Про ту, афганскую войну Анатолий не рассказывает вообще. Он говорит только: “я стрелял, в меня стреляли…” Факт, что в родное Семенчино вернулся совсем другой человек, а не Толик Хмельников, простой скромный парнишка, которого вся деревня провожала в армию. Это был последний пьяница и первый дебошир, на котором поставили крест даже родственники. Представьте себе: три судимости (одна — за пьяную аварию, две — за хулиганство), два с половиной года на зоне, и пьянка, пьянка… Ну, никто, совершенно никто не понимал, что в нем нашла тихая девчушка, которая вдруг согласилась выйти за него замуж. И первые их сыновья появлялись в семье с вечно пьяным отцом… Но кого здесь судить? Анатолий слишком много видел там такого, чем не мог поделиться ни с кем, даже с близкими. Он топил свою боль в спиртном, и ведь государство даже не могло подумать, что такие вот чистые деревенские парни (эх, почему в горнила войн попадают именно деревенские…) нуждаются в реабилитации — их ведь просто выбрасывали на гражданку, думали, родина раны залечит.

В общем, однажды случилось так. Надя сказала мужу, что не верит в то, что он бросит пить, засобиралась с сыновьями домой, но Анатолий сказал: “Я говорю, что брошу — в все тут!” И уже тринадцатый год он алкоголя в рот не берет. Для деревни это было шоком, ведь Анатолий считался чуть не эталоном окончательно опустившегося человека, и привело это к фантастической развязке: увидев, что он смог, еще несколько десятков мужиков тоже бросили пить!

Хотя, ситуация в деревне и в государстве вообще складывалась так, что поводов сорваться было ой, как предостаточно…
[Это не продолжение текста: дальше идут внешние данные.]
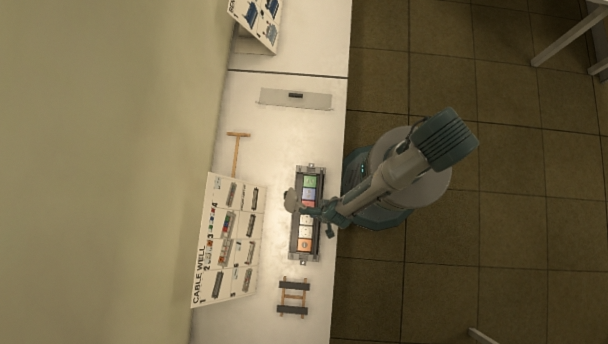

Но вот, что интересно. Семье Хмельниковых очень непросто существовать, но именно они приютили у себя Надеждину бабушку Нину Семеновну, которой уже перевалило за 90. У Надежды есть и другие родственники, но… наверное, у милосердия есть законы, которые недоступны мещанскому пониманию. Просто, Надежда потеряла своих родителей, когда ей было всего 14 лет, и поднимала ее именно Нина Семеновна.
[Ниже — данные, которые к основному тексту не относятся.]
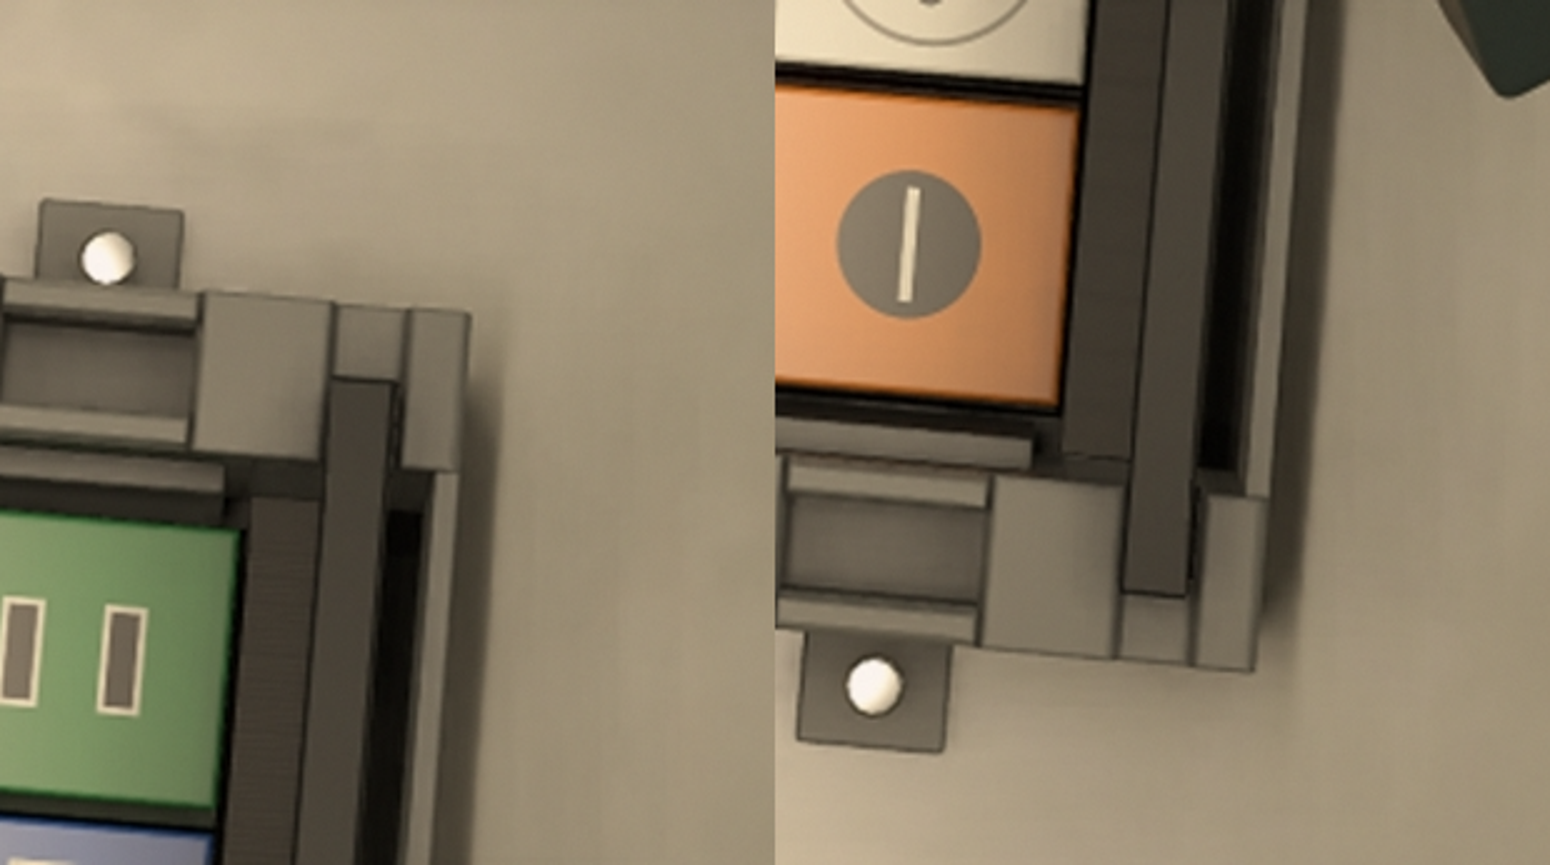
Семья Хмельниковых уже готова была остановить свое умножение, тем более, что четвертым их ребенком стала долгожданная дочка, но вышла одна история, которая… В общем, были аборты, был позор, который так, к сожалению, привычен для российской женщины, но однажды, когда Надежда уже несла в своем чреве, ей приснился сон. К дому подъехала машина, из нее вышла девочка, красивая, и голос свыше произнес: “Это твоя дочка, Сильвия. Храни ее…” Именно оттуда — то ли из сна, то ли еще из более высших сфер, пришел их пятый ребенок с таким необычным именем. Вопрос об абортах с тех пор не вставал, хоть Надежда и не считает себя каким-то особенно верующим человеком. Она бы и сходила в церковь, да близко храмов нет, а далеко ехать — просто нет времени.

С недавних пор супруги полюбили поговорку: никогда не говори “никогда”. Ведь их родная деревня, их район, вообще вся Россия, — вымирают, об этом пишут в газетах, говорят по телевизору. Кому-то надо же решать проблему продолжения рода!..
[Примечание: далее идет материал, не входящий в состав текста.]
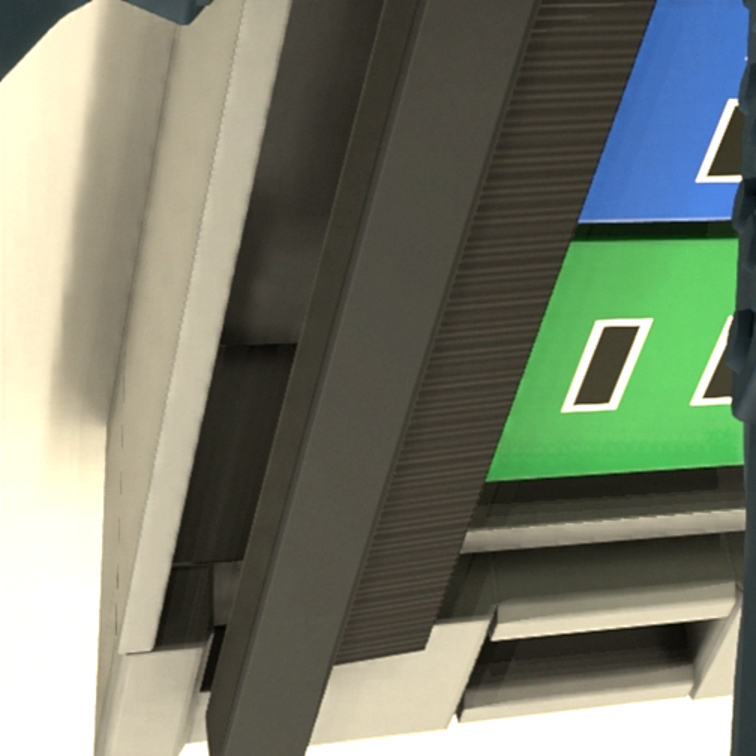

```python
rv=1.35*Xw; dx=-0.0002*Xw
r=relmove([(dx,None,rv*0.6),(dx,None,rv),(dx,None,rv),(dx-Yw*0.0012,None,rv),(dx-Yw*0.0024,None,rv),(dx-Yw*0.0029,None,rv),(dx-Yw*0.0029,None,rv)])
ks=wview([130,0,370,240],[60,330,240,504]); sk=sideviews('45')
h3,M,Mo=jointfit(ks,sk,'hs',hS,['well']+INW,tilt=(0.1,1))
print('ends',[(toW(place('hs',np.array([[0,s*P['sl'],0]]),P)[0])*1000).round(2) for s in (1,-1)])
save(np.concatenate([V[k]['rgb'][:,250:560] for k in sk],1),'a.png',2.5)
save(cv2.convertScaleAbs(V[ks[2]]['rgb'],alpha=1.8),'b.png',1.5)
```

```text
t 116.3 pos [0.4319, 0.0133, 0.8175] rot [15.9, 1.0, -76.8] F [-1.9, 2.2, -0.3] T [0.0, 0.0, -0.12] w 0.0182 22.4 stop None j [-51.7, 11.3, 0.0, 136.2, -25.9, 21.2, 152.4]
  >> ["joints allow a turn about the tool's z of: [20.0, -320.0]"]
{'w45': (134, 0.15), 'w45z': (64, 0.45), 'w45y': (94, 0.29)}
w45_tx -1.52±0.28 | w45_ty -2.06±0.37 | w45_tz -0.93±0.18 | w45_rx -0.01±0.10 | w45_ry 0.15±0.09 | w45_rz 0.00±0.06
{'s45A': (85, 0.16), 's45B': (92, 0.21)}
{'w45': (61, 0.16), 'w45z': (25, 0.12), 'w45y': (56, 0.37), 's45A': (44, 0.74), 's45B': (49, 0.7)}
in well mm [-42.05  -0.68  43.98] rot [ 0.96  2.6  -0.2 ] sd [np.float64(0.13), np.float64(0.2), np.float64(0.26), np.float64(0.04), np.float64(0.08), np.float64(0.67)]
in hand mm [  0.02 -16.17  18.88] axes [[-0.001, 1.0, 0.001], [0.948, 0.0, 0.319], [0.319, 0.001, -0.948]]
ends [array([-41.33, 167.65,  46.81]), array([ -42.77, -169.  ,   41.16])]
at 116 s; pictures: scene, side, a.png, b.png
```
Вообще сейчас непьющему мужику заработать не так ложно, например, можно поехать строить в дачи в Москву или в Казань. Но у Анатолия есть свой резон оставаться здесь:

— …Я и в Якутии проработал одну зиму, и в Тюменской области работал. Друг у меня и сейчас там, но… он ведь не женат. У наших старших сейчас такой период, что их оставлять нельзя. Контроль над ними нужен, да и вообще они без отца могут распуститься. Эх, мне бы сейчас трактор, культиватор, тележку, плуг… я бы в аренду взял гектар пятьдесят, из них пятнадцать — под картошку, а остальное — под зерно. Жаль, трактора подорожали, я б и подержанный взял тысяч за двести. Но дело сейчас в том, что все наши деньги сейчас на питание уходят…

От государства они помощи не ждут уже давно. В прошлом году газ проводили за свой счет, строить котельную помогал только Толин друг (тот, который сейчас “на северах”). Несмотря на такое положение Хмельниковы знают: в любом случае они не пропадут. Почему? А потому что они на земле. Ниже — только могилы, но туда им рановато. Землей они всегда спасутся, но… как-то, согласитесь, выглядит это все не слишком приглядно. Видимо, государство наше красиво умеет только слова городить.